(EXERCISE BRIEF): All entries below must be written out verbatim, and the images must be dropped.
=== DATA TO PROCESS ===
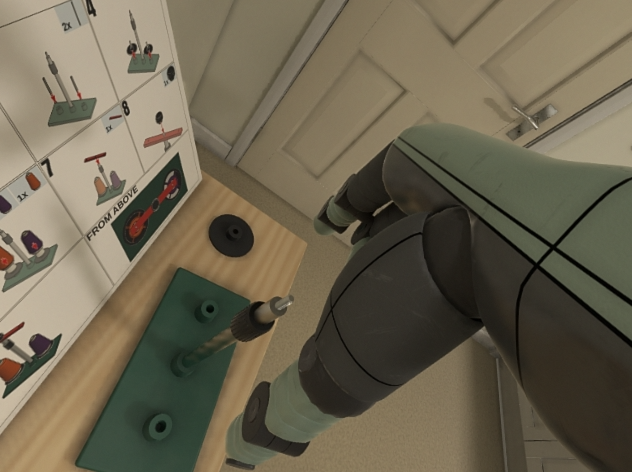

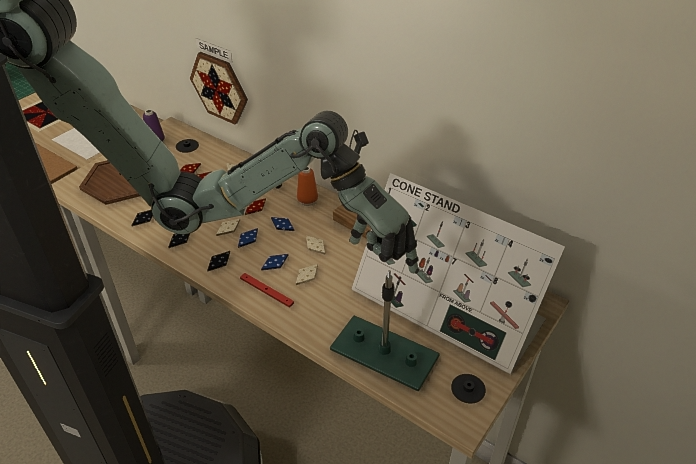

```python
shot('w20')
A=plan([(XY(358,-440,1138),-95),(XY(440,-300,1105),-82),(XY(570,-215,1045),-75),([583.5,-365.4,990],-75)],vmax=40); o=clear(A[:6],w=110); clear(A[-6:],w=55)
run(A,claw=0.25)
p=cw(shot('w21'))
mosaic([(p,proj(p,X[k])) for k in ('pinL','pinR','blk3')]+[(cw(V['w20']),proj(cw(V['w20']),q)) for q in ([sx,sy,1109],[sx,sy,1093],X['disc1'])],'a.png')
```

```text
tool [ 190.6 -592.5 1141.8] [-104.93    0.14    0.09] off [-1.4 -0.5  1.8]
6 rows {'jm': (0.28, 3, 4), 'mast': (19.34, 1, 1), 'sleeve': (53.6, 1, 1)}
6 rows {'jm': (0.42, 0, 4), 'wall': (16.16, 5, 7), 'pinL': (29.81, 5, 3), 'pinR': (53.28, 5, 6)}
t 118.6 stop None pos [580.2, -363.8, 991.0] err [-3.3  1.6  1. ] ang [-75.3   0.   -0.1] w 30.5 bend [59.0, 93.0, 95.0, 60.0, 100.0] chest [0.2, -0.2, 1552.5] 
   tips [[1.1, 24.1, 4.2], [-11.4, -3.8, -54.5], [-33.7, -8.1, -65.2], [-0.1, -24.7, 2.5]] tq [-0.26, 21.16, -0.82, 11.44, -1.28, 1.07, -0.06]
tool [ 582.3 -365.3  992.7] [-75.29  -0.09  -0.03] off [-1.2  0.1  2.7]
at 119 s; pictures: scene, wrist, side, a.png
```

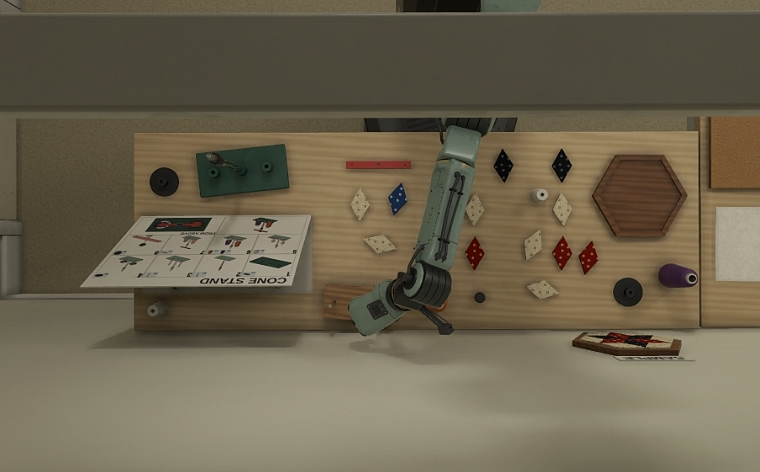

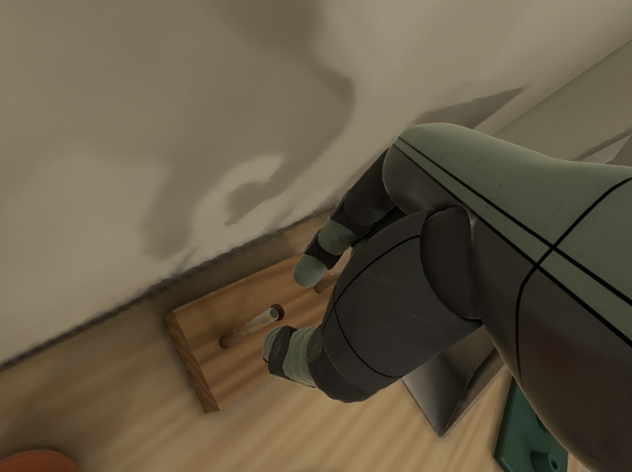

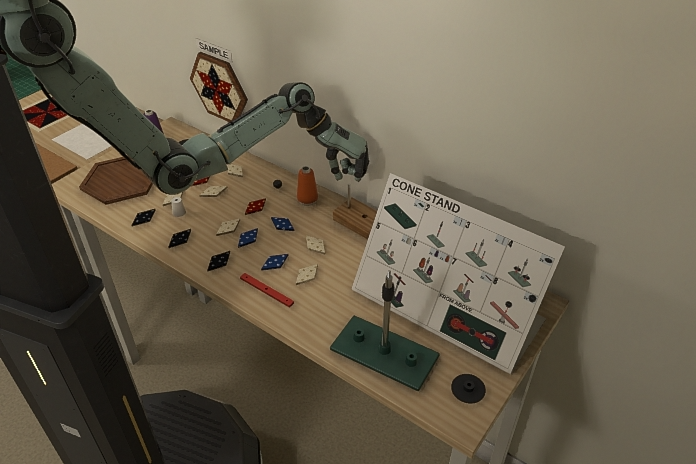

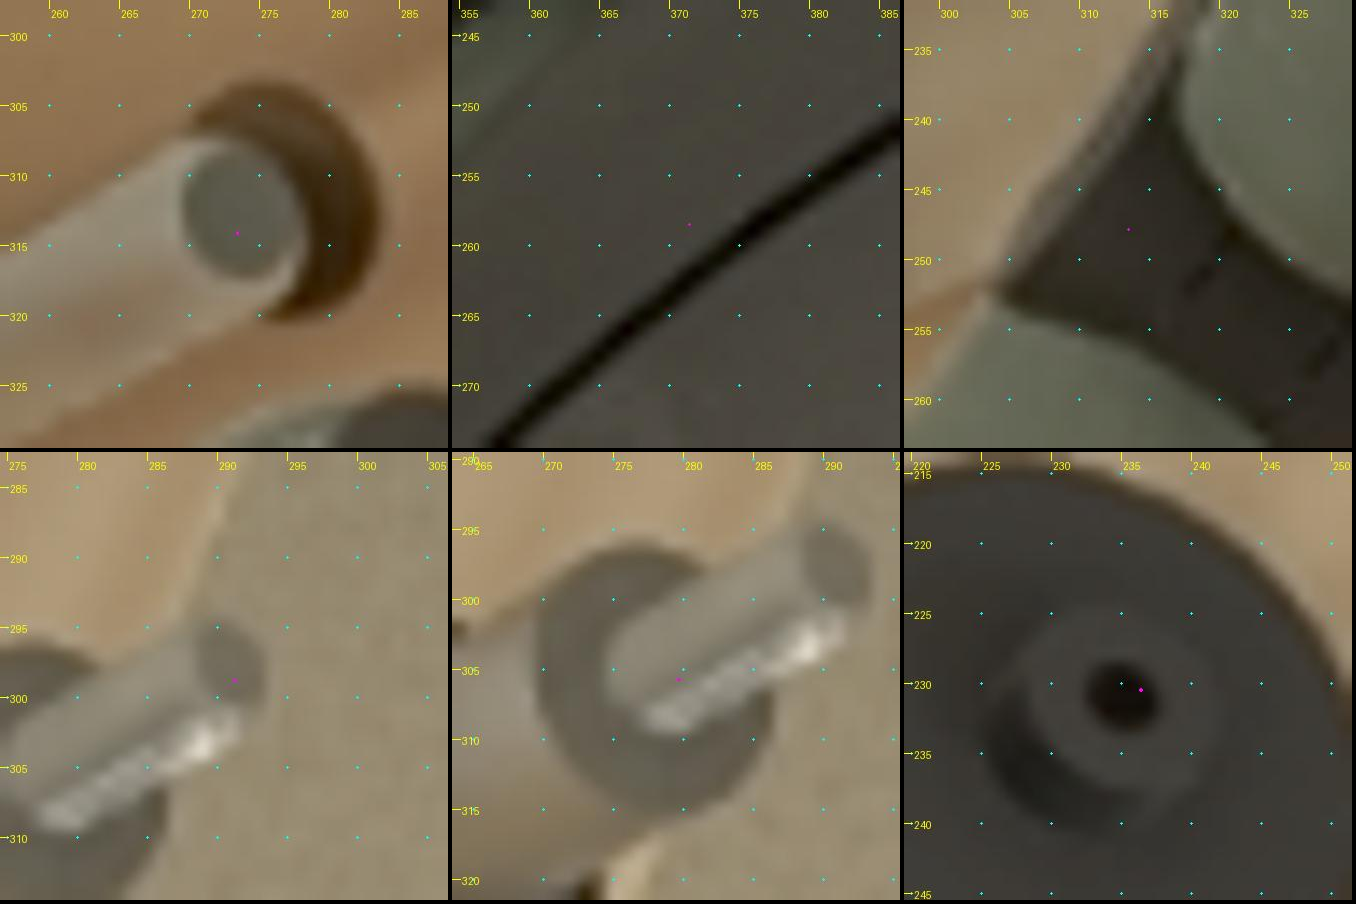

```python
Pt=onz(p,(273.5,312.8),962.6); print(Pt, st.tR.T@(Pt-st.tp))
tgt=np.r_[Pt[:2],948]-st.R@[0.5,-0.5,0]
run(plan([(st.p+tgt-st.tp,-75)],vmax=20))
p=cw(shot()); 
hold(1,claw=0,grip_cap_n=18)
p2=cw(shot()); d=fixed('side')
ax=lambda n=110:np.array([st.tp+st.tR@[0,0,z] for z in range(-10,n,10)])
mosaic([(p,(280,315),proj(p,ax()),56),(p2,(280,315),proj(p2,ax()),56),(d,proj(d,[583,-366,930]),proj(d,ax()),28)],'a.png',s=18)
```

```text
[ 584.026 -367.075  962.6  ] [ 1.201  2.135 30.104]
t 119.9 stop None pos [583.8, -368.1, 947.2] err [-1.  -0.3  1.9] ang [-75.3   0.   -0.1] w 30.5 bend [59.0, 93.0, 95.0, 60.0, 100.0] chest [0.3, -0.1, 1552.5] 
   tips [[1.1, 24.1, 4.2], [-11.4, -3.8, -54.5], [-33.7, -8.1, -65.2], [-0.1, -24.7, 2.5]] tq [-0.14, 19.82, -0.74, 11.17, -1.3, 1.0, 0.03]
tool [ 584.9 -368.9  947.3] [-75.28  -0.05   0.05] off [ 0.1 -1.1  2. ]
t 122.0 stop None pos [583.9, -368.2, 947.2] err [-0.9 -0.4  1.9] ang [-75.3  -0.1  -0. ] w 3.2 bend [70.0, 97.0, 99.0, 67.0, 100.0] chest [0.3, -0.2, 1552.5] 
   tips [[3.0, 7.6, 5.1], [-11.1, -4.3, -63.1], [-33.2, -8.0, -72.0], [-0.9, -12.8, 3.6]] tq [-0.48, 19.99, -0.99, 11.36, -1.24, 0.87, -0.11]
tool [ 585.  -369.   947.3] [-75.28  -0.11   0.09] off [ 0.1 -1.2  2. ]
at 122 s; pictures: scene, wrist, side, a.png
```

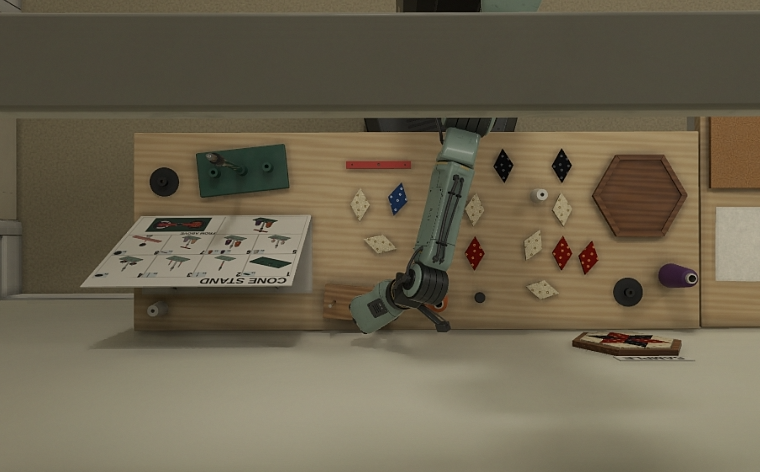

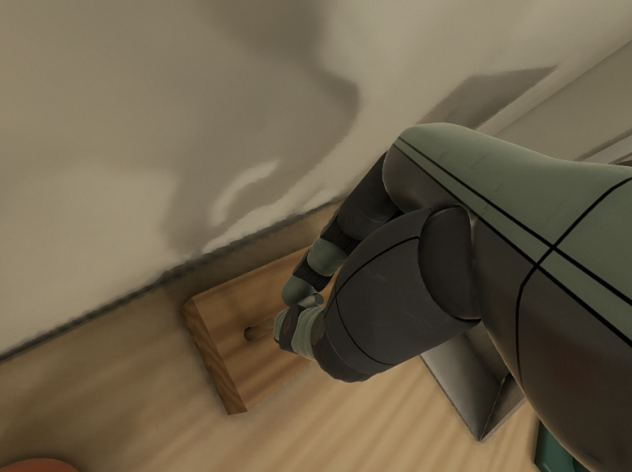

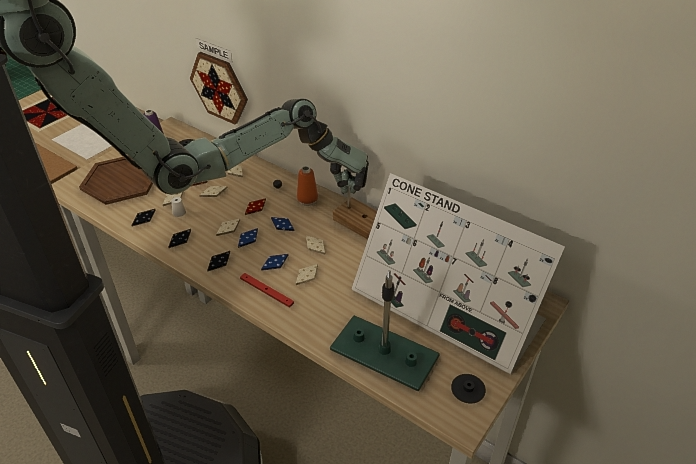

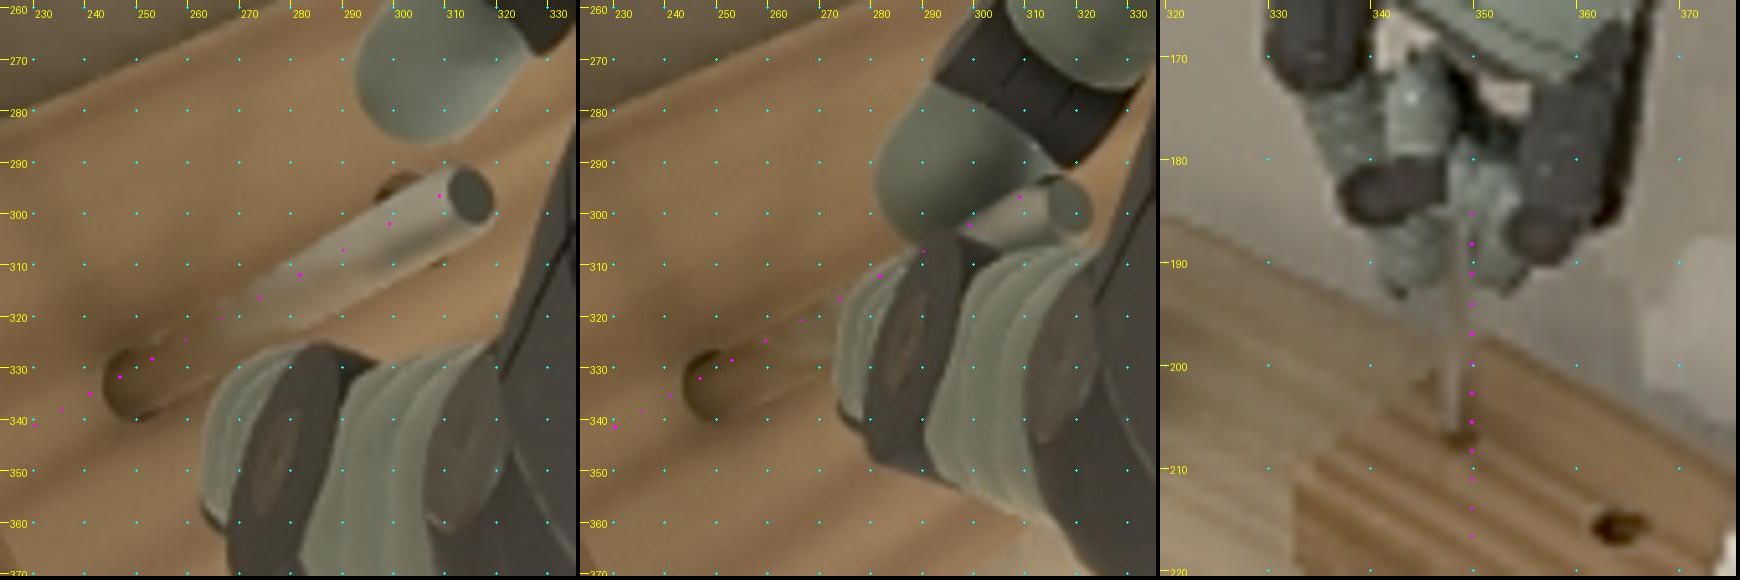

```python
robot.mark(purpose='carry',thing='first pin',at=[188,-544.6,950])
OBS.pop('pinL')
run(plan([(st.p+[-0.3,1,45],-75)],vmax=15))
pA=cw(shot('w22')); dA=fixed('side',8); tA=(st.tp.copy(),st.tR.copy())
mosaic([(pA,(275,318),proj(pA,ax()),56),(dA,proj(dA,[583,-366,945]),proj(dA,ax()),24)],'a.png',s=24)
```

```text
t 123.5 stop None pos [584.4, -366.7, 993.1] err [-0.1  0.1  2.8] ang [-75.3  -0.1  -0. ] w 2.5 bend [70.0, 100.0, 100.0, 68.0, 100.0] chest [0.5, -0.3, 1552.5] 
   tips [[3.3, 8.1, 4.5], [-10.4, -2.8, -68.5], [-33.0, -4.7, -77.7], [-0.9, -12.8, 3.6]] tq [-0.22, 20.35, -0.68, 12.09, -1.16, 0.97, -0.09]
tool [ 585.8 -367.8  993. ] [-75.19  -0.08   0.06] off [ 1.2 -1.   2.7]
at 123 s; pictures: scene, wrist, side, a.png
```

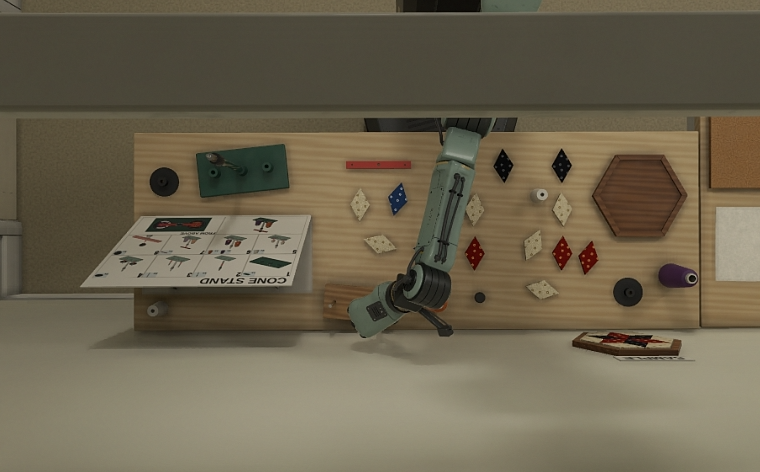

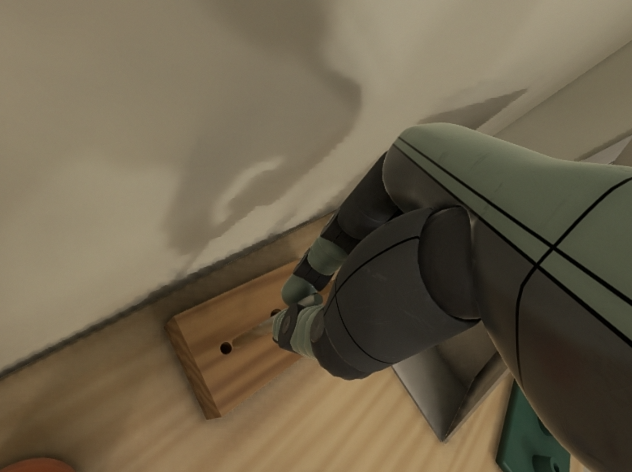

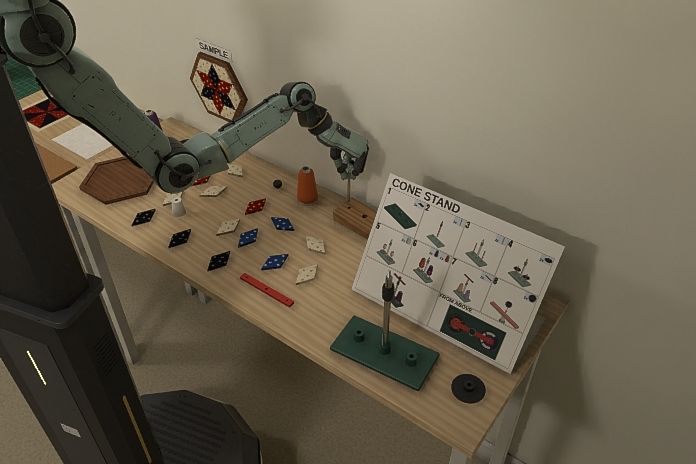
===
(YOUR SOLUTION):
```python
shot('w20')
A=plan([(XY(358,-440,1138),-95),(XY(440,-300,1105),-82),(XY(570,-215,1045),-75),([583.5,-365.4,990],-75)],vmax=40); o=clear(A[:6],w=110); clear(A[-6:],w=55)
run(A,claw=0.25)
p=cw(shot('w21'))
mosaic([(p,proj(p,X[k])) for k in ('pinL','pinR','blk3')]+[(cw(V['w20']),proj(cw(V['w20']),q)) for q in ([sx,sy,1109],[sx,sy,1093],X['disc1'])],'a.png')
```

```text
tool [ 190.6 -592.5 1141.8] [-104.93    0.14    0.09] off [-1.4 -0.5  1.8]
6 rows {'jm': (0.28, 3, 4), 'mast': (19.34, 1, 1), 'sleeve': (53.6, 1, 1)}
6 rows {'jm': (0.42, 0, 4), 'wall': (16.16, 5, 7), 'pinL': (29.81, 5, 3), 'pinR': (53.28, 5, 6)}
t 118.6 stop None pos [580.2, -363.8, 991.0] err [-3.3  1.6  1. ] ang [-75.3   0.   -0.1] w 30.5 bend [59.0, 93.0, 95.0, 60.0, 100.0] chest [0.2, -0.2, 1552.5] 
   tips [[1.1, 24.1, 4.2], [-11.4, -3.8, -54.5], [-33.7, -8.1, -65.2], [-0.1, -24.7, 2.5]] tq [-0.26, 21.16, -0.82, 11.44, -1.28, 1.07, -0.06]
tool [ 582.3 -365.3  992.7] [-75.29  -0.09  -0.03] off [-1.2  0.1  2.7]
at 119 s; pictures: scene, wrist, side, a.png
```





```python
Pt=onz(p,(273.5,312.8),962.6); print(Pt, st.tR.T@(Pt-st.tp))
tgt=np.r_[Pt[:2],948]-st.R@[0.5,-0.5,0]
run(plan([(st.p+tgt-st.tp,-75)],vmax=20))
p=cw(shot()); 
hold(1,claw=0,grip_cap_n=18)
p2=cw(shot()); d=fixed('side')
ax=lambda n=110:np.array([st.tp+st.tR@[0,0,z] for z in range(-10,n,10)])
mosaic([(p,(280,315),proj(p,ax()),56),(p2,(280,315),proj(p2,ax()),56),(d,proj(d,[583,-366,930]),proj(d,ax()),28)],'a.png',s=18)
```

```text
[ 584.026 -367.075  962.6  ] [ 1.201  2.135 30.104]
t 119.9 stop None pos [583.8, -368.1, 947.2] err [-1.  -0.3  1.9] ang [-75.3   0.   -0.1] w 30.5 bend [59.0, 93.0, 95.0, 60.0, 100.0] chest [0.3, -0.1, 1552.5] 
   tips [[1.1, 24.1, 4.2], [-11.4, -3.8, -54.5], [-33.7, -8.1, -65.2], [-0.1, -24.7, 2.5]] tq [-0.14, 19.82, -0.74, 11.17, -1.3, 1.0, 0.03]
tool [ 584.9 -368.9  947.3] [-75.28  -0.05   0.05] off [ 0.1 -1.1  2. ]
t 122.0 stop None pos [583.9, -368.2, 947.2] err [-0.9 -0.4  1.9] ang [-75.3  -0.1  -0. ] w 3.2 bend [70.0, 97.0, 99.0, 67.0, 100.0] chest [0.3, -0.2, 1552.5] 
   tips [[3.0, 7.6, 5.1], [-11.1, -4.3, -63.1], [-33.2, -8.0, -72.0], [-0.9, -12.8, 3.6]] tq [-0.48, 19.99, -0.99, 11.36, -1.24, 0.87, -0.11]
tool [ 585.  -369.   947.3] [-75.28  -0.11   0.09] off [ 0.1 -1.2  2. ]
at 122 s; pictures: scene, wrist, side, a.png
```





```python
robot.mark(purpose='carry',thing='first pin',at=[188,-544.6,950])
OBS.pop('pinL')
run(plan([(st.p+[-0.3,1,45],-75)],vmax=15))
pA=cw(shot('w22')); dA=fixed('side',8); tA=(st.tp.copy(),st.tR.copy())
mosaic([(pA,(275,318),proj(pA,ax()),56),(dA,proj(dA,[583,-366,945]),proj(dA,ax()),24)],'a.png',s=24)
```

```text
t 123.5 stop None pos [584.4, -366.7, 993.1] err [-0.1  0.1  2.8] ang [-75.3  -0.1  -0. ] w 2.5 bend [70.0, 100.0, 100.0, 68.0, 100.0] chest [0.5, -0.3, 1552.5] 
   tips [[3.3, 8.1, 4.5], [-10.4, -2.8, -68.5], [-33.0, -4.7, -77.7], [-0.9, -12.8, 3.6]] tq [-0.22, 20.35, -0.68, 12.09, -1.16, 0.97, -0.09]
tool [ 585.8 -367.8  993. ] [-75.19  -0.08   0.06] off [ 1.2 -1.   2.7]
at 123 s; pictures: scene, wrist, side, a.png
```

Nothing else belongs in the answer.